December 9: Realizing that I honestly do not care of baby 2 is a girl or boy. Whatever baby bista is exactly what he/she is supposed to be.

December 10: Kellan enjoying the little things, like the reindeer grilled cheese sandwich for lunch by the tree. He even asked to play Christmas music while we had lunch. It was really sweet and cute.

December 11: Kellan trying to take a shower (with all of his clothes on). Big step for him to be willing to get in the shower AND ask for the water to be turned on.

December 12: Tim powering through to go do Christmas stuff even though he didn’t feel well….Kellan working really hard to do a somersault until he did one all by himself. He used to just give up on stuff like that (gross motor). It was a super exciting moment and Tim and I cheered like crazy for him. AND Kellan trying to sound out a word all on his own when we read a story before bed. So many new/amazing things happening today.

December 13: A fun and spontaneous day that included a visit to the Trolley Museum.

December 14: 100% felt baby bista moving/kicking!!

December 15: Tim’s belt spontaneously breaking. So, as I come back downstairs, Tim is like, “Sooooo this random piece of metal fell out of the sky” …..and I have no idea where it came from….guess the house is haunted. Then, about five minutes later, Tim goes, “Welp. I figured it out.” And he lifts up his shirt and shows his broken belt buckle and goes, “No ghost!” Best laugh we have had in a long time.

December 16: Every single day, every minute, is such a gift. And sometimes I need that reminder to live and love those minutes, even the hard ones.

December 17: Safe travel day for Tim

December 18: How candid and conversational Kellan is with people he doesn’t know. If he senses they are “good” people, he will talk with them all day….like he did with two older men today at Panera. When we left, one of them said we had a really neat kid and they enjoyed talking with him.

December 19: Safe travel day for Tim AND he’s home for 15 days!!

December 20: Safe grocery trip an hour away plus having Benadryl when kellan started breaking out in a rash/hives because I failed to wash his PJs before he wore them…his skin and histamine system was none too pleased.

December 21: Kellan not getting upset at all when Lexi ate BOTH of his Christmas cookies he was so proud of….His response when his hard work was gobbled up in 0.5 seconds? Can I have the snowman cookie instead?
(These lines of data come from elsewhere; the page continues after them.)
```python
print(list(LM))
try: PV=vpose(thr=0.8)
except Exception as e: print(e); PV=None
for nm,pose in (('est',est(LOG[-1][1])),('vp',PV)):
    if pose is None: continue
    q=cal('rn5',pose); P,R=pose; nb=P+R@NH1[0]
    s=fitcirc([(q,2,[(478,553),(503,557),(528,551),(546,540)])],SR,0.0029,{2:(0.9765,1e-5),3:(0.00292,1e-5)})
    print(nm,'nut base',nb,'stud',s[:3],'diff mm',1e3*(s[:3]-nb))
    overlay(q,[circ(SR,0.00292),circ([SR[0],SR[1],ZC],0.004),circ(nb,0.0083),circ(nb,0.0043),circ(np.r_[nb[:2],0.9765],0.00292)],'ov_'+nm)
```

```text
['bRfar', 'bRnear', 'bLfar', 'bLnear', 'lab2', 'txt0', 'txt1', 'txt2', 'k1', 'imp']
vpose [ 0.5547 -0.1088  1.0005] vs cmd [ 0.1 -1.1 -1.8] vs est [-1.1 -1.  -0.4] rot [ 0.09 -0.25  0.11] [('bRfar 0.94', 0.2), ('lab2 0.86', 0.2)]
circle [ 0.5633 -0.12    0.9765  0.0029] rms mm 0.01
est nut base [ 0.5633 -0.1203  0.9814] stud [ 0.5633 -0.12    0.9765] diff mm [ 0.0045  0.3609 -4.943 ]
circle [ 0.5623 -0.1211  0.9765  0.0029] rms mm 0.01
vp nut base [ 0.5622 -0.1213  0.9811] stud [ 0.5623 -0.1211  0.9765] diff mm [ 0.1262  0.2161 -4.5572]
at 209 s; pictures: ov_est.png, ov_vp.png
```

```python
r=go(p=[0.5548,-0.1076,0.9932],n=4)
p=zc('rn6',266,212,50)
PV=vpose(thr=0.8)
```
Tim and I were like, we need to take a page out of his book and learn to just roll with the punches.

December 22: Kellan seeing and taking pictures of Christmas lights at this huge house….and his cooperation in general while we ran random errands all over the place and went to dinner.

December 23: a clean house AND all laundry done before Christmas fun! Haha….that rhymed…

December 24: Being able to get up after Kellan went to bed to help santa!

December 25: A really nice and LONG Christmas Day. And dinner was perfection.

December 26: After a multi store quest, we found Blade!!! The ONE gift from santa that was broken and that Kellan had asked for and wanted more than anything and EVERYONE was out of stock. We all feel better now.

December 27: Laughter. Batman cape (Tim saying, “It was just my cape!” After I turned lego batman’s head around to face the right way and then lifted his cape up to realize his head was already the right way, just his cape was backwards). Mangos (Kellan (while eating dried mangos…what are you thinking about? I’m thinking about these mangos.), socks (Tim walked downstairs after his shower and said he lost his socks from the bathroom to downstairs. Hours later I open the dryer and see towels and a pair of socks inside. I ask Tim why there are socks in there and then I realize and start laughing right as he goes, “found ’em!”)

December 28: THE SUN! BLUE SKY! It’s been WEEKS since we have had a nice day. WEEKS! We went to the nature center. How could we not be outside?!

December 29: Steak and spinach. I’m low on iron, apparently. Because I NEVER like steak.

December 30: A morning in the woods behind the house with the family. It is so rejuvenating. And it was perfectly cool and crisp.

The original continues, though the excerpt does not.